4 Rules of Thumb in Oil -- & 2 Pieces of Hard-Earned Wisdom

Rule of Thumb #1: Every 1 cent rise in the price of gasoline sucks a billion dollars worth of spending power from other areas of the economy. That's because rising oil prices are a consumption tax. See below for more.

Rule of Thumb #2: An increase of $10 in the international (Brent) price of oil tends to lead to an increase of 25 cents in the price of gas. This is because America still imports much of its oil, so that's what sets the price at the pump. The rule also states that if you divided the price of oil by 40 and then added 75 cents you’d get pretty close to the national average price of gasoline.

(Updated chart)
To give you real-life examples, if the Brent Crude international oil  benchmark price hits $120, America's national average price of gas will be around $3.75 (that is, $120/40 + $0.75). If Brent crude falls to $100 a barrel, it’s a good guess that gas will head toward $3.25.

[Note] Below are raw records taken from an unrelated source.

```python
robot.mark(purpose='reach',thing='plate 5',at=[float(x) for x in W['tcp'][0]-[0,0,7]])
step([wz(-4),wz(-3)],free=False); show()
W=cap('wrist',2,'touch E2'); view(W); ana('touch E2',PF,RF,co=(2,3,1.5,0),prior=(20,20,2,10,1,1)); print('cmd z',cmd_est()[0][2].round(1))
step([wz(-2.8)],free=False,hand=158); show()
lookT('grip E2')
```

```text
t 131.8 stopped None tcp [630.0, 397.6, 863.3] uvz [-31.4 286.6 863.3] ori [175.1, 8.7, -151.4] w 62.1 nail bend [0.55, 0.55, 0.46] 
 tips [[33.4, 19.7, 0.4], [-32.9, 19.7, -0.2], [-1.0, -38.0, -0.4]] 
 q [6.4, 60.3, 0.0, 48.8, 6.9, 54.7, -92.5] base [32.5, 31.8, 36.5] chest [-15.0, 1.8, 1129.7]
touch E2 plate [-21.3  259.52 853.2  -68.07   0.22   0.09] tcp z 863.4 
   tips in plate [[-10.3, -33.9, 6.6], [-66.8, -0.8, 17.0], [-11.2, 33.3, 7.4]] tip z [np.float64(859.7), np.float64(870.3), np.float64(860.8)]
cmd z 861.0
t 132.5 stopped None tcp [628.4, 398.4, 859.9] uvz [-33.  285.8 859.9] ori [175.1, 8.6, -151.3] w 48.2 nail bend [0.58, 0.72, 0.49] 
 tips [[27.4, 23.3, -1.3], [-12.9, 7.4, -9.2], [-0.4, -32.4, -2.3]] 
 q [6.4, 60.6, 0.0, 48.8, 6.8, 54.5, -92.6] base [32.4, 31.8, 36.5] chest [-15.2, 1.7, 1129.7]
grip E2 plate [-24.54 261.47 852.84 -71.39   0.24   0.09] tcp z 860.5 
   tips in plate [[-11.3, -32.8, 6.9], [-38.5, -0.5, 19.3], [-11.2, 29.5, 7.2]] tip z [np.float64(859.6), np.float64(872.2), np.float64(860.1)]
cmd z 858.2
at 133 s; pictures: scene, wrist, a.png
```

Rule of Thumb #3: Every $10 rise in the price of oil cuts 0.2% from GDP growth. Rising energy prices are essentially a consumption tax. All that money we spend at the pump gets diverted from other spending.

Rule of Thumb #4: A change in oil prices will lead to a change 1/10th as large to the Consumer Price Index

With those four rules of thumb in mind, let me share with ou two more pieces of hard-earned wisdom:

When All Speculators Are Bullish, The Easiest Path for Oil Is Down

A piece of Trader Dan's comment on that chart: while the big commercial category is not at a record net short length, they are not far from one. The difference in the short positioning in this market at the current time, compared to when the commercials held their record net short position during August 2013, is that back then, the SWAP DEALERS were actually on the net long side of the market as well. Now those Swap Dealers are net short as well. As a matter of fact, the only category of traders that was net short the crude oil market back then, was those commercials - everyone else, including the swap dealers,  was net long.

Crude Oil was just shy of $112/barrel at that time. It then promptly proceeded to collapse some $20 barrel in the matter of three month's time all the way to $92.
Read the rest from Trader Dan himself.

That said, trying to pick a top in any market can be very expensive. Why? I'll tell you why ...

Market Trends Can Last Longer Than You Believe Is Possible. What's more, bullish moves generally last longer than bearish moves.